Little loggers make a big difference: the tastes of two small rodents—the meadow vole and the white-footed mouse—can determine what trees grow in a forest
Natural History, May, 2002 by Richard S. Ostfeld
A hundred years ago in the northeastern United States, farms covered one-half to three-quarters of what is today forested land. But working the thin, rocky soils of the Northeast was a marginal existence, and after the opening of the Erie Canal in 1825, farming shifted to the more fertile ground of the Ohio River Valley and the Midwest. Since then, northeastern woods have been regrowing--creating new habitats for forest wildlife, satisfying a human yearning for unmediated natural beauty, and possibly even helping to reduce global warming (young trees have enormous potential to remove carbon dioxide, the primary greenhouse gas, from the atmosphere by capturing the carbon in their burgeoning tissues).
But while some tracts of abandoned farmland became overgrown with woody plants in only a few years, others resisted colonization by trees for decades, and scientists eventually began to wonder what accounted for the difference. The wind would have blown in myriad seeds from the maples, pines, ashes, and other trees bordering all of these "old fields"; were quick-growing grasses outcompeting tree seedlings by creating too much shade and appropriating the available water and nitrogen? Two plant ecologists in upstate New York tried to test this supposition in the 1980s by planting seedlings in areas dense with grasses as well as in areas dominated by taller, slower-growing herbs such as goldenrod--only to have some mysterious nocturnal visitors clip the seedlings, killing them and ruining the experiment. A bit of detective work revealed the unexpected culprits: meadow voles (Microtus pennsylvanicus), small herbivorous rodents that are ubiquitous in North American old fields. The ecologists promptly fenced out the pesky saboteurs and resumed their investigation of plant competition.

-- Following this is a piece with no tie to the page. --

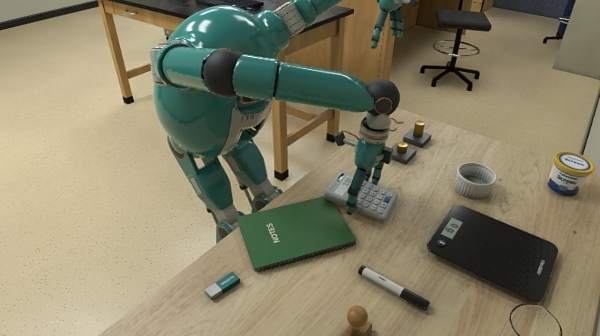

Voles are common denizens of virtually every habitat (other than dry desert) in the temperate, boreal, and arctic zones of the Northern Hemisphere. Of the roughly 120 species of voles worldwide, about a dozen are notorious for their boom-and-bust population fluctuations; one of these is the meadow vole. But unlike the populations of some of their more famous relatives (more famous to ecologists, at least), whose population fluctuations follow a regular, three-year cycle, some meadow vole populations irrupt sporadically and others almost always stay high or low. Biologists interested in the radical population swings of voles and their close relatives, the lemmings, have focused almost exclusively on why such fluctuations occur rather than on what the wider impact is. Hearing of the devastation of the researchers' experimental tree seedlings by marauding rodents, my plant ecologist colleague Charles Canham and I decided to investigate whether the fluctuations in vole populations might be important in determining when and whether tree seedlings are able to invade old fields: we wondered whether trees can establish themselves only when the voles go bust. If so, it could be that the old fields that resist tree invasion for decades are those in which the vole populations are chronically high, and those that get overgrown quickly are able to do so because their vole populations crash frequently.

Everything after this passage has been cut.